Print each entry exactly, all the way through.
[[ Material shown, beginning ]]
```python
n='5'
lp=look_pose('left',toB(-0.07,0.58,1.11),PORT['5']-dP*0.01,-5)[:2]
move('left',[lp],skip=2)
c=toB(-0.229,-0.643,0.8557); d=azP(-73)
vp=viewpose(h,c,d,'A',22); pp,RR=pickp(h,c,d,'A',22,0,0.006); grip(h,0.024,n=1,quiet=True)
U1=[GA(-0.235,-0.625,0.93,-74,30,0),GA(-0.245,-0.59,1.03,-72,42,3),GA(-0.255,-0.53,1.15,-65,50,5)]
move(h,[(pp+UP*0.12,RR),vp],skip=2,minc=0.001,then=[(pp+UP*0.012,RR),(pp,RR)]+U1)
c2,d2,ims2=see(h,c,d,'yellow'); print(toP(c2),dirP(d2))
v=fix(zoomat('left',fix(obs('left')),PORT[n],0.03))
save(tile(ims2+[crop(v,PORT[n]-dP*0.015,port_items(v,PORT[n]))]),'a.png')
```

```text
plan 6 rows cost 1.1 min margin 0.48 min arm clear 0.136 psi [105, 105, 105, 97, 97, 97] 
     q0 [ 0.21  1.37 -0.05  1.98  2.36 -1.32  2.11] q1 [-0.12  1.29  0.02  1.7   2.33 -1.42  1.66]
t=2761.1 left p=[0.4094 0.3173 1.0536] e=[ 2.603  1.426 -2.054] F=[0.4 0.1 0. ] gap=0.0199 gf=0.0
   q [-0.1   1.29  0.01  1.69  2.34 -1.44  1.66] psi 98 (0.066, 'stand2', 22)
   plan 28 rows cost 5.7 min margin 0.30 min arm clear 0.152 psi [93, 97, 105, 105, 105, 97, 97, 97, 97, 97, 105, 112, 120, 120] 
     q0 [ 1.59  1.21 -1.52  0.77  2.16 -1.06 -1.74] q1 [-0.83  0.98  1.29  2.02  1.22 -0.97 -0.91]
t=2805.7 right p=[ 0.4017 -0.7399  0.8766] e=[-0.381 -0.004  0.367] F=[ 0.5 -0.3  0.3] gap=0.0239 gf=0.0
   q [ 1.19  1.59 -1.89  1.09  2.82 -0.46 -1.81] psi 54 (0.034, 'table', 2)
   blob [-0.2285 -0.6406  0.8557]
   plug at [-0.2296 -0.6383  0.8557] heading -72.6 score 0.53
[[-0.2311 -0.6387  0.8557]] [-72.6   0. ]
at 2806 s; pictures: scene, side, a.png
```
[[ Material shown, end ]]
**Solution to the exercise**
```python
n='5'
lp=look_pose('left',toB(-0.07,0.58,1.11),PORT['5']-dP*0.01,-5)[:2]
move('left',[lp],skip=2)
c=toB(-0.229,-0.643,0.8557); d=azP(-73)
vp=viewpose(h,c,d,'A',22); pp,RR=pickp(h,c,d,'A',22,0,0.006); grip(h,0.024,n=1,quiet=True)
U1=[GA(-0.235,-0.625,0.93,-74,30,0),GA(-0.245,-0.59,1.03,-72,42,3),GA(-0.255,-0.53,1.15,-65,50,5)]
move(h,[(pp+UP*0.12,RR),vp],skip=2,minc=0.001,then=[(pp+UP*0.012,RR),(pp,RR)]+U1)
c2,d2,ims2=see(h,c,d,'yellow'); print(toP(c2),dirP(d2))
v=fix(zoomat('left',fix(obs('left')),PORT[n],0.03))
save(tile(ims2+[crop(v,PORT[n]-dP*0.015,port_items(v,PORT[n]))]),'a.png')
```

```text
plan 6 rows cost 1.1 min margin 0.48 min arm clear 0.136 psi [105, 105, 105, 97, 97, 97] 
     q0 [ 0.21  1.37 -0.05  1.98  2.36 -1.32  2.11] q1 [-0.12  1.29  0.02  1.7   2.33 -1.42  1.66]
t=2761.1 left p=[0.4094 0.3173 1.0536] e=[ 2.603  1.426 -2.054] F=[0.4 0.1 0. ] gap=0.0199 gf=0.0
   q [-0.1   1.29  0.01  1.69  2.34 -1.44  1.66] psi 98 (0.066, 'stand2', 22)
   plan 28 rows cost 5.7 min margin 0.30 min arm clear 0.152 psi [93, 97, 105, 105, 105, 97, 97, 97, 97, 97, 105, 112, 120, 120] 
     q0 [ 1.59  1.21 -1.52  0.77  2.16 -1.06 -1.74] q1 [-0.83  0.98  1.29  2.02  1.22 -0.97 -0.91]
t=2805.7 right p=[ 0.4017 -0.7399  0.8766] e=[-0.381 -0.004  0.367] F=[ 0.5 -0.3  0.3] gap=0.0239 gf=0.0
   q [ 1.19  1.59 -1.89  1.09  2.82 -0.46 -1.81] psi 54 (0.034, 'table', 2)
   blob [-0.2285 -0.6406  0.8557]
   plug at [-0.2296 -0.6383  0.8557] heading -72.6 score 0.53
[[-0.2311 -0.6387  0.8557]] [-72.6   0. ]
at 2806 s; pictures: scene, side, a.png
```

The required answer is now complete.